After supper this evening, I also did a bit of helmet maintenance. The Shark EvoLine 3 I got before this trip is the first helmet I've had that comes with its own, proprietary lube for the gasket around the visor area. Really does the trick, though. When it's dry, it tends to bind, but when it's lubed, it works great. I also found that the tracks that allow the chin guard to move up and down work much better when they're kept clean.


Paperwork

We got our approved solicitud back via email, including the updated itinerary (12-13 June rather than 9-10 June). In an abundance of preparedness, we found a print shop and printed that baby out. Additionally, since recent border crossings have required originals and [several] copies of vital documents, we decided to knock those out ahead of time today.
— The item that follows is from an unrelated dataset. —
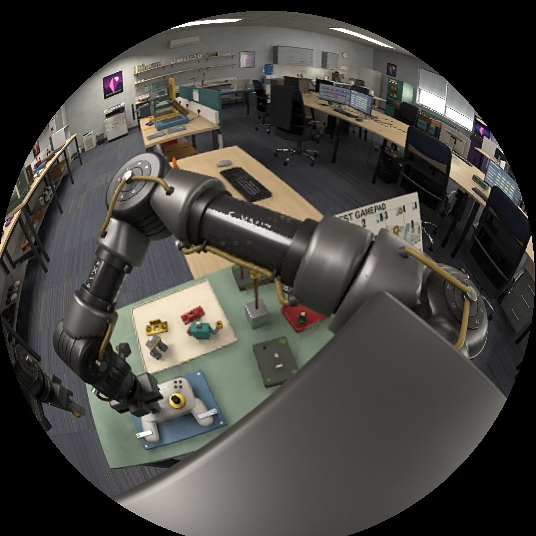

The borders all have an office to make copies (for a fee), but with these in-hand, hopefully things will go a bit more quickly tomorrow morning.


Research

Nicaragua is undergoing some pretty major upheavals currently. Generally, folks we've met have hailed it as one of the best Central American countries to visit; however, since mid-April, there's been a lot of strife between the government and its citizens, to the point that there are roadblocks in many major cities, and there have been many resultant deaths. So we're doing our due diligence and learning a lot about the local situation.

Useful information on the tranques (roadblocks). It will likely be impossible to avoid them all, but we'll skirt as many as possible. From all the sources we've been able to gather, the tranques generally have little issue with letting tourist motorcycles pass.

We've met up with two additional motorcyclists who are making a similar trek and wanting to pass through Nicaragua quickly. So now we're four. One of the add-ons (Steve), is really well-connected to the ADV community and has been excellent for travel updates through that area. We've also spoken with border folks and local folks. The roadblocks, to our advantage, take issue with the government and not generally with travelers. Additionally, we've heard that motorcycles are nearly always allowed to pass through the roadblocks. With an early start tomorrow (5 a.m.), there is an off-chance that we'll make it all the way into Costa Rica. Alternatively (and more likely), we're looking at an overnight stay somewhere in Nicaragua -- hopefully Rivas, which would put us past the majority of the strife (centered around Managua and nearby poblados).